Au pied de son lit, ses parents le regardaient avec une mine sévère, assis chacun sur des sièges qu'il n'aurait jamais installé de lui-même dans sa chambre. Il n'aurait jamais choisi des meubles aussi ternes et stricts, et il y aurait installés de belles Doréa maléfique en fleur - pas ses parents. 

- Tu nous déçois encore, Elys, siffla son père. D'abord ce tapage à l'école des maîtres marchants, ensuite ... ça ?

- Cesse donc d'attirer l'attention sur toi de cette façon, c'est indigne, vraiment, confirma sa mère en secouant la tête.

- Peut-être que partir de la Botte pour faire ces stupides études de botanique à Aradhis te fera prendre conscience de la réalité.
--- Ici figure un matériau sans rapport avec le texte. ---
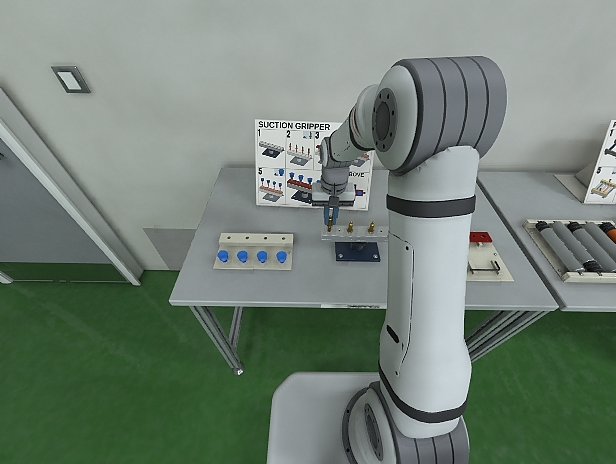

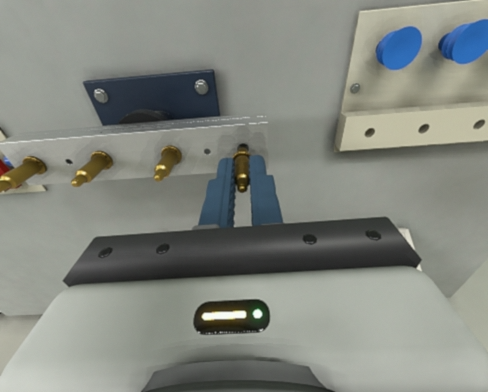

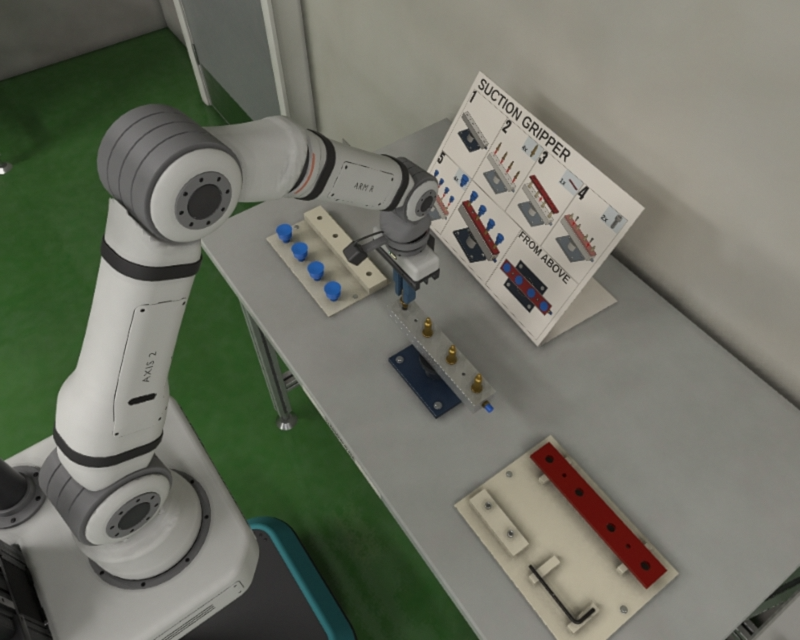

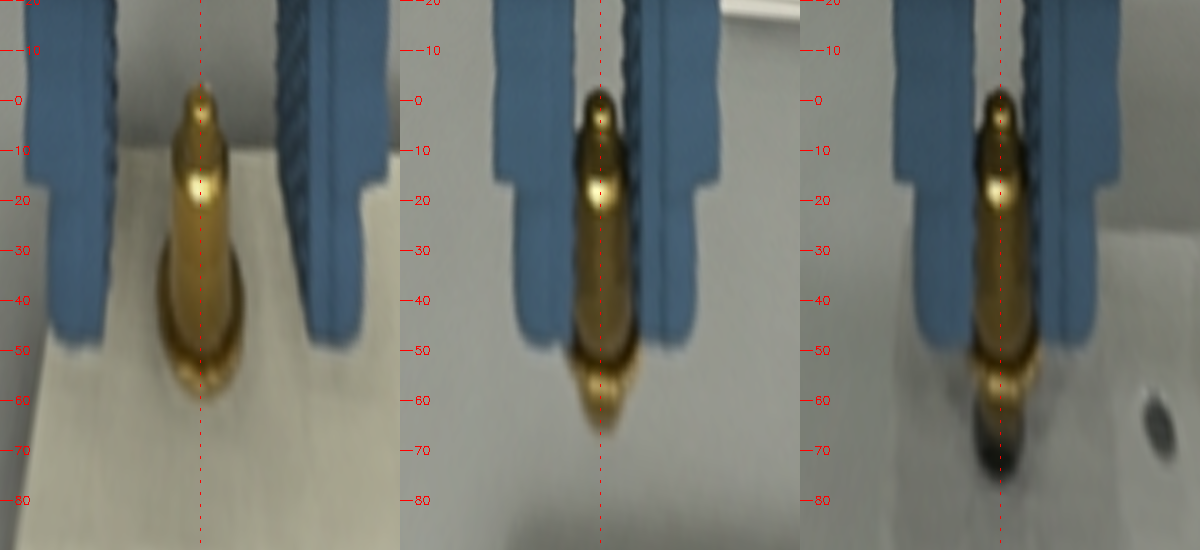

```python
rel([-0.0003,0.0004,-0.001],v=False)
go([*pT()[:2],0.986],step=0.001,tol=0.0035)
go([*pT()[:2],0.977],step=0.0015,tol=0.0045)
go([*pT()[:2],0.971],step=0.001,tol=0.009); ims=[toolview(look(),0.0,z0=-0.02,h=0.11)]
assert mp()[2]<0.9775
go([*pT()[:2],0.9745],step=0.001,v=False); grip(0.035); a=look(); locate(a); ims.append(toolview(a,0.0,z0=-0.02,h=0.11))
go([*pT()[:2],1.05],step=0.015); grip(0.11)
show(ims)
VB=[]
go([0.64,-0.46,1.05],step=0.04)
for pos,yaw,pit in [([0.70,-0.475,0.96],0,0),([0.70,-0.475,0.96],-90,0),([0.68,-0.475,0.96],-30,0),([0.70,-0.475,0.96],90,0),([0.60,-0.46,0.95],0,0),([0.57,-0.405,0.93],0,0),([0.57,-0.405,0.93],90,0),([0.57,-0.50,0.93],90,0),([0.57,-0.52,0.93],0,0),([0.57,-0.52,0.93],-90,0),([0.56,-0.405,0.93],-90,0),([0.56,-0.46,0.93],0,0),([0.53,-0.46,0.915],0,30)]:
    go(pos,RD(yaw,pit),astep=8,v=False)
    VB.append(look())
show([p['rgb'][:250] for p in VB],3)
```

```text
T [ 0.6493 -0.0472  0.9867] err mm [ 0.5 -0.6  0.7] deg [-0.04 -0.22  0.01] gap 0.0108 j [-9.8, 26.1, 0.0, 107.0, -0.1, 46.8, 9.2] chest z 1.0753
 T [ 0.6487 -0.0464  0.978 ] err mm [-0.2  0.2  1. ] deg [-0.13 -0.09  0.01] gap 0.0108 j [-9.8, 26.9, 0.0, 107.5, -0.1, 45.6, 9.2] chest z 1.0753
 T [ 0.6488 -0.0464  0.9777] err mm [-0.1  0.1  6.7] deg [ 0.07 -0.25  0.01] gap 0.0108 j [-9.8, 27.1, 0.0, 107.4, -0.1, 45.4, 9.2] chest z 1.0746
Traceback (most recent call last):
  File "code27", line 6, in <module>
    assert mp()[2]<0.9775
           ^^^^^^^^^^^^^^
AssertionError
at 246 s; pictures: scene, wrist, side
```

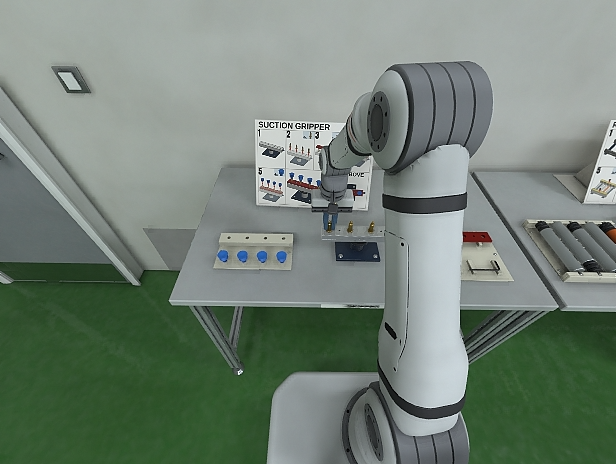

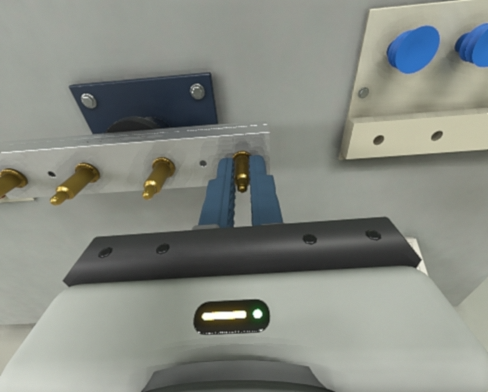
- Mais ne vient pas pleurer chez nous dès que tu auras compris où ces idioties sont en train de te mener.

- Nulle part.

- A ta mort. 

Ils se levèrent, et attrapèrent chacun un oreiller qui n'était pas là quelques secondes plus tôt. Il les regarda s'avancer vers lui des deux côtés du lit, et plonger leurs yeux blancs sur lui.

- Ne reviens pas, Elys.

- Ne reviens jamais.

Les deux oreillers ne firent plus qu'un et s'écrasèrent sur son visage. Il se sentit étouffer, et essaya de repousser les oreillers, mais ...
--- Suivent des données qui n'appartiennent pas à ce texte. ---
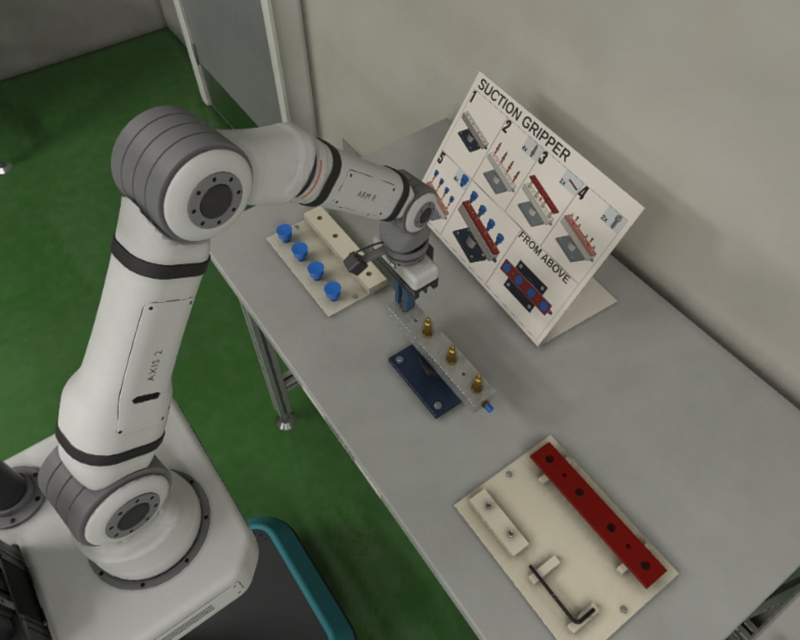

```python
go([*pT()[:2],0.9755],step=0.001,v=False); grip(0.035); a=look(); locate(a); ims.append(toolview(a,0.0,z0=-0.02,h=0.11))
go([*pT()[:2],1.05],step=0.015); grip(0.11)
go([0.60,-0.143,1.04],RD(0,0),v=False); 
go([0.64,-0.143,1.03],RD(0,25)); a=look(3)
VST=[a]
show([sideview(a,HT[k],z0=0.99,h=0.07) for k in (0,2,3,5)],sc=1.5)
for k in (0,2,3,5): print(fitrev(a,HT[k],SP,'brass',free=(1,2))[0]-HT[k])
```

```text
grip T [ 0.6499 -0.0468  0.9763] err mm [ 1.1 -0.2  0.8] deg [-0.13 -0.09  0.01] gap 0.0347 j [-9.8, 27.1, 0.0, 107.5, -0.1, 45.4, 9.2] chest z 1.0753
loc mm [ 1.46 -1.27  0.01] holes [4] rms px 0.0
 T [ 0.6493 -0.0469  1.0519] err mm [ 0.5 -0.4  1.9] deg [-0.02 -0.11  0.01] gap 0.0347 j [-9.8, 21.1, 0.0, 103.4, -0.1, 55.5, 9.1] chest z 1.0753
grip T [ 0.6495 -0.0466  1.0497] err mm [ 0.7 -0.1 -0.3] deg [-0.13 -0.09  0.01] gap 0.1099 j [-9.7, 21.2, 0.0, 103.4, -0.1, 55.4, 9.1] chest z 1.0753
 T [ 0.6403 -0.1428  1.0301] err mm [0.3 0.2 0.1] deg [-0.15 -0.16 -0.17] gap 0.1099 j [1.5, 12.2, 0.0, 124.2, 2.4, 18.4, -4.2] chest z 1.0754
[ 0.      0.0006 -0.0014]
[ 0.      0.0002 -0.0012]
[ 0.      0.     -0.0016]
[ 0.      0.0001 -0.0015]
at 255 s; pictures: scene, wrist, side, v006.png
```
Ce n'était pas réel, tout ça, n'est-ce pas ?

Premièrement, il était aveugle. Il ne pouvait pas avoir vu ni sa chambre, ni ses parents, ni les oreillers. 

Deuxièmement, ses parents étaient morts. 

Il se réveilla, le souffle court, et sentit aussitôt le pas d'une bête à quatre pattes qui se déplaçait sous lui. Sa tête était tournée vers le bas, et il avait l'impression que sa peau était écorchée à plusieurs endroits. Il avait du mal à discerner les sons qui l'entouraient, surtout lorsqu'il se concentrait - ce qui signifiait qu'il était de nouveau dans la forêt, et plus entre les murs de la ville des enfants de Kor Kor. 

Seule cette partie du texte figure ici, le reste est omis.